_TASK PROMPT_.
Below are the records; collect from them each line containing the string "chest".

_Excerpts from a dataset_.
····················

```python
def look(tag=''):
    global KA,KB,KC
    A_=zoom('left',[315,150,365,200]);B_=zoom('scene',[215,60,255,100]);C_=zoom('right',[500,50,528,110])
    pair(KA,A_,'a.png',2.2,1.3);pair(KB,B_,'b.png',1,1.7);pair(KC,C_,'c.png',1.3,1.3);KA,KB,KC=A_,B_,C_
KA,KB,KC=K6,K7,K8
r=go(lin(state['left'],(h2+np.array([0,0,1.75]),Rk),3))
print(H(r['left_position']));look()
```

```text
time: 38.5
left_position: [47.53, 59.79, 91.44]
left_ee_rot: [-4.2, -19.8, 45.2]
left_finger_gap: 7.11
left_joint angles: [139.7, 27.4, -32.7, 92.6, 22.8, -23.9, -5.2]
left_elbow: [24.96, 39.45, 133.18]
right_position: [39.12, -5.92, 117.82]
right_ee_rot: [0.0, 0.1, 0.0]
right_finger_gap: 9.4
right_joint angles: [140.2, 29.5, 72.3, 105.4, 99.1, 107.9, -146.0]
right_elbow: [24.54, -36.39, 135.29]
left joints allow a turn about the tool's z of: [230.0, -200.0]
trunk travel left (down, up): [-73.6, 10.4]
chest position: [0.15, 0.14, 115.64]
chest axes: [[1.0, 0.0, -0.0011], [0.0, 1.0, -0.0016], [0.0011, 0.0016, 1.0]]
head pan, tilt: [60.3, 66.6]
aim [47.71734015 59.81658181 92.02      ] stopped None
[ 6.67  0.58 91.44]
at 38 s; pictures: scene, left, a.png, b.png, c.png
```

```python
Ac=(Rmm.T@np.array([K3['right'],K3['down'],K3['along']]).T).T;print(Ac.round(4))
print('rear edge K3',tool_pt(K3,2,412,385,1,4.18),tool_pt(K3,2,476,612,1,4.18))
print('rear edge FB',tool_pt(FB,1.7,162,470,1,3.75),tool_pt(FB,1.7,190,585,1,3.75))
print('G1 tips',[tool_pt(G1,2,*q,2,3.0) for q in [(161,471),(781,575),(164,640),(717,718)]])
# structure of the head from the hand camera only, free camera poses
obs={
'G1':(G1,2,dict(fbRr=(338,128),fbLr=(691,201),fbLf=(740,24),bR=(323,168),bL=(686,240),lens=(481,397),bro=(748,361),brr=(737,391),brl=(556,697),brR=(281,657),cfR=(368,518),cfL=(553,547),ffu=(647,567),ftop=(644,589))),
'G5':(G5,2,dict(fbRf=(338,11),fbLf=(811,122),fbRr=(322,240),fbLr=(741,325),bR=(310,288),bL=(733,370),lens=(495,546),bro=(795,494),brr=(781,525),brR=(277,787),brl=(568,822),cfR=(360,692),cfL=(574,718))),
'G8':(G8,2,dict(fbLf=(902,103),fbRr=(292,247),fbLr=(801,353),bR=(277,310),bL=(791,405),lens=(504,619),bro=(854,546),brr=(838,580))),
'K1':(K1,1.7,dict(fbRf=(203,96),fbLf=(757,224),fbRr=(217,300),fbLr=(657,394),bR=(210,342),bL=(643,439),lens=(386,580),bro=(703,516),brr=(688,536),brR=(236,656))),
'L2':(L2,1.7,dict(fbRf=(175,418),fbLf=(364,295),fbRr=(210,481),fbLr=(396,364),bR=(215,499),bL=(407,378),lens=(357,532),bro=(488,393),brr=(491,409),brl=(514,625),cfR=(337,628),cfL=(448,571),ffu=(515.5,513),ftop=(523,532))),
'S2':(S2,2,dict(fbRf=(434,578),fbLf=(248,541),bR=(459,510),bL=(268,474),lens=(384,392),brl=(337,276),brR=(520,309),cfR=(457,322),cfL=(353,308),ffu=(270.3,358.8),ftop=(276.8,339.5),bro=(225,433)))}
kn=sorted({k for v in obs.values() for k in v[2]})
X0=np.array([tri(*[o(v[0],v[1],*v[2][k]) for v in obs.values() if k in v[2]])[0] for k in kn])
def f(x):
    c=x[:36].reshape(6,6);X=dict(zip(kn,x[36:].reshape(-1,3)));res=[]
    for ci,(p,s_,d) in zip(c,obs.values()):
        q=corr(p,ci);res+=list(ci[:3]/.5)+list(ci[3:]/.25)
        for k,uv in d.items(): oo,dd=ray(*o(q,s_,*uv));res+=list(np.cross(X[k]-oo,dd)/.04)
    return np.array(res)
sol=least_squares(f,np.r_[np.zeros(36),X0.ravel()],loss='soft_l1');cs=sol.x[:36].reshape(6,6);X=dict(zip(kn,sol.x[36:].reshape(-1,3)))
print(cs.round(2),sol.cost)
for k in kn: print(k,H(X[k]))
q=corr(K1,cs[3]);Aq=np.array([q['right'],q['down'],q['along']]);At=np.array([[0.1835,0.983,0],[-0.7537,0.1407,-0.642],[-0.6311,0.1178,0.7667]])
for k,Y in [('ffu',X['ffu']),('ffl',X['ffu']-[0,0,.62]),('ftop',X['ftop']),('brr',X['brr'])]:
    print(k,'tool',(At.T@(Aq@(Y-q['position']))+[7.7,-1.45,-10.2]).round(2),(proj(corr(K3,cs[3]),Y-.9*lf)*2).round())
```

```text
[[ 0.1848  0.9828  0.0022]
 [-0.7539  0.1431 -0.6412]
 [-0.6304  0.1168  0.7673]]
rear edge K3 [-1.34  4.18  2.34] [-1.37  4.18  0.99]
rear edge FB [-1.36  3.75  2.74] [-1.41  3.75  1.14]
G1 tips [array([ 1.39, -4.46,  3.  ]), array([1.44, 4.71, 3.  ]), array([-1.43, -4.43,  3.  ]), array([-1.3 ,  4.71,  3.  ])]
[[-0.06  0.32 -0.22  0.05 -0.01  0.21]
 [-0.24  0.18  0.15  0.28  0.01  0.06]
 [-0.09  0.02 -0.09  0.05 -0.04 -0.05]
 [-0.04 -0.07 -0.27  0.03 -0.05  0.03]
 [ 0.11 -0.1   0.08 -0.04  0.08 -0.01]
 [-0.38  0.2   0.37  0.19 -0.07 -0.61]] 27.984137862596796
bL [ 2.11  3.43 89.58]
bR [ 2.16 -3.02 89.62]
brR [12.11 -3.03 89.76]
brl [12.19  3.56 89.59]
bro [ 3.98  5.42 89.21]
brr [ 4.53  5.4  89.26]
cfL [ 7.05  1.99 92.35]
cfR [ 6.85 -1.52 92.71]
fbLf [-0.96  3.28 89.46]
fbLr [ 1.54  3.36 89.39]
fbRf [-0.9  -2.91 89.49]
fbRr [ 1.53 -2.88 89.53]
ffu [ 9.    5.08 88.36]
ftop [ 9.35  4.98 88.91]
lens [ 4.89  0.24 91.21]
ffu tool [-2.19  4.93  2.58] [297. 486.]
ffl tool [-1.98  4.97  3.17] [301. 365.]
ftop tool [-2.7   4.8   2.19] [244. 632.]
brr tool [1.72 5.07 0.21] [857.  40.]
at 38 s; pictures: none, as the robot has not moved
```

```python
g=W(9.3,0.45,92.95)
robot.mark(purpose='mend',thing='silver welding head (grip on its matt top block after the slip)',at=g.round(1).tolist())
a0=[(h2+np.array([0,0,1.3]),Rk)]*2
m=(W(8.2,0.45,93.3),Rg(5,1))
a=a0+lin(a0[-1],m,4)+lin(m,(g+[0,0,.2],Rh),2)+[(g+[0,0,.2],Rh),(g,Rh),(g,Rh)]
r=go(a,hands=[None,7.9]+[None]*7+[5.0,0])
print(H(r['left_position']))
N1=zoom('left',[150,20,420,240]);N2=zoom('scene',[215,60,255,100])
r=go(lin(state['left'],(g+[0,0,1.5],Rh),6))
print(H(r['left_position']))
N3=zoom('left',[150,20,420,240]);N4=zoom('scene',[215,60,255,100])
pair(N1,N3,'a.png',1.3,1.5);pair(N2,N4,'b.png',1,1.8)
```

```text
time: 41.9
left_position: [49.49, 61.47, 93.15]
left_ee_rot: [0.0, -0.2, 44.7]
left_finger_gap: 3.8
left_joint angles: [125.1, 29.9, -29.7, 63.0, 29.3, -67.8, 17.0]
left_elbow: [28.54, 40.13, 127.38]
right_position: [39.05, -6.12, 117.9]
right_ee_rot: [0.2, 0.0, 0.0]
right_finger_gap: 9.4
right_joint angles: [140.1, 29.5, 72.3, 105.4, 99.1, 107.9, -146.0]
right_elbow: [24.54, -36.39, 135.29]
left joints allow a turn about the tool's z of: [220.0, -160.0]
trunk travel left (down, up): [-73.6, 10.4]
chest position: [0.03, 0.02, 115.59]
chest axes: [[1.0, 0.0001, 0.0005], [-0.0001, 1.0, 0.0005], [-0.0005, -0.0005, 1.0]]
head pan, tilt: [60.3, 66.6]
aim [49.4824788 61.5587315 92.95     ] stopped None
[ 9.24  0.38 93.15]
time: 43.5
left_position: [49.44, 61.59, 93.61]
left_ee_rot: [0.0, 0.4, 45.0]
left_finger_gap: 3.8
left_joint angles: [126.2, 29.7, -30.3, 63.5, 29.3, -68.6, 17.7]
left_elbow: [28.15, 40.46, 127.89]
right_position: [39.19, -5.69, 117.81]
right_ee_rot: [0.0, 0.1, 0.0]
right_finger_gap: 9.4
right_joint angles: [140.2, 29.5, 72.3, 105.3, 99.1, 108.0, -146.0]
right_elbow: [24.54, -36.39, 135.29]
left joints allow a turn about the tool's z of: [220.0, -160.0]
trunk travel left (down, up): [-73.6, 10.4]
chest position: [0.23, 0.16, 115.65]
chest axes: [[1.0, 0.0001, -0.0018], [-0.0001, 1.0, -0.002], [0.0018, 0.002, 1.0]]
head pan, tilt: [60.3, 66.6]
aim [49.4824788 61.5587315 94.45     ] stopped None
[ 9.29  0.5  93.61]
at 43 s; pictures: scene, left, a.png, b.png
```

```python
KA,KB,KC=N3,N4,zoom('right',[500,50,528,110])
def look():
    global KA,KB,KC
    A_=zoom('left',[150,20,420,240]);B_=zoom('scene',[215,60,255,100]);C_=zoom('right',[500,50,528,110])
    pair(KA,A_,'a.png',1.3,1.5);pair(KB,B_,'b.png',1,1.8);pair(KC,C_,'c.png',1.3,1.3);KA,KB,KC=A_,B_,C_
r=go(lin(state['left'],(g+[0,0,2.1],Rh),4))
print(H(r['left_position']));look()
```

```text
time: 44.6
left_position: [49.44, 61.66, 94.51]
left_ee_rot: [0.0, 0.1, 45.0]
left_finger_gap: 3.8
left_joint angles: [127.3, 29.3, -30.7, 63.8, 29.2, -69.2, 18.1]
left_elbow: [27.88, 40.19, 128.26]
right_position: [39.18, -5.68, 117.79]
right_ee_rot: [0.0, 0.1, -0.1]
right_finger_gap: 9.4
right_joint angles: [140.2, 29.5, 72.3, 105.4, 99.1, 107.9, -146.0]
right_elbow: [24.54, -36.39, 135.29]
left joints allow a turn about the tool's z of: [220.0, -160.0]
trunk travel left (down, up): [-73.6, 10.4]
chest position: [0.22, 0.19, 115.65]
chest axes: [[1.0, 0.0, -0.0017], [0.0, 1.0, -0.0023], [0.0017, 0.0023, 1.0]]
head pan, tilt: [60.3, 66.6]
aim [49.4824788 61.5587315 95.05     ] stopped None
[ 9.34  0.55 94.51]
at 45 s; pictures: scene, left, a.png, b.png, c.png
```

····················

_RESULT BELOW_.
chest position: [0.15, 0.14, 115.64]
chest axes: [[1.0, 0.0, -0.0011], [0.0, 1.0, -0.0016], [0.0011, 0.0016, 1.0]]
chest position: [0.03, 0.02, 115.59]
chest axes: [[1.0, 0.0001, 0.0005], [-0.0001, 1.0, 0.0005], [-0.0005, -0.0005, 1.0]]
chest position: [0.23, 0.16, 115.65]
chest axes: [[1.0, 0.0001, -0.0018], [-0.0001, 1.0, -0.002], [0.0018, 0.002, 1.0]]
chest position: [0.22, 0.19, 115.65]
chest axes: [[1.0, 0.0, -0.0017], [0.0, 1.0, -0.0023], [0.0017, 0.0023, 1.0]]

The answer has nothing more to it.